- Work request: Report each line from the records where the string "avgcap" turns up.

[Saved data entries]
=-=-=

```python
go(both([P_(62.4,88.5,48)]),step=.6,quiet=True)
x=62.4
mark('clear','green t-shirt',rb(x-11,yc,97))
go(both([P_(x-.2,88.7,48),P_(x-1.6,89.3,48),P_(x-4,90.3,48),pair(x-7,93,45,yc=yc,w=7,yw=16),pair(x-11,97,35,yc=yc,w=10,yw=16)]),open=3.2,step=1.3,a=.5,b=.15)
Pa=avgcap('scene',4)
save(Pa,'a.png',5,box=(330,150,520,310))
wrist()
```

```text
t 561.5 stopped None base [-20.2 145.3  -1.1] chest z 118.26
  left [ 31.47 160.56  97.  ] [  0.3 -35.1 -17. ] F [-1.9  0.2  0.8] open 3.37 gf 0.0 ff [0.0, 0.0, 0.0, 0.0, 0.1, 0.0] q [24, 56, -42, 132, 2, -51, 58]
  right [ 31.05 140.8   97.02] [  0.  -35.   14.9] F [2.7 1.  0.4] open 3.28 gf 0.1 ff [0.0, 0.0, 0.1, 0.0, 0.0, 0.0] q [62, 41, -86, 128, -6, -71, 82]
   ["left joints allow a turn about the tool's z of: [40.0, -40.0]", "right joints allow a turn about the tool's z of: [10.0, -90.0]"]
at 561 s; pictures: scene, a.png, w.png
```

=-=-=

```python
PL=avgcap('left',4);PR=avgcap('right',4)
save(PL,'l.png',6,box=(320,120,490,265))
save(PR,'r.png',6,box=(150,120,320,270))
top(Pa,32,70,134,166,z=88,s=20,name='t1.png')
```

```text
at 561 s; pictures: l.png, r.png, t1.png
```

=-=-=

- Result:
Pa=avgcap('scene',4)
PL=avgcap('left',4);PR=avgcap('right',4)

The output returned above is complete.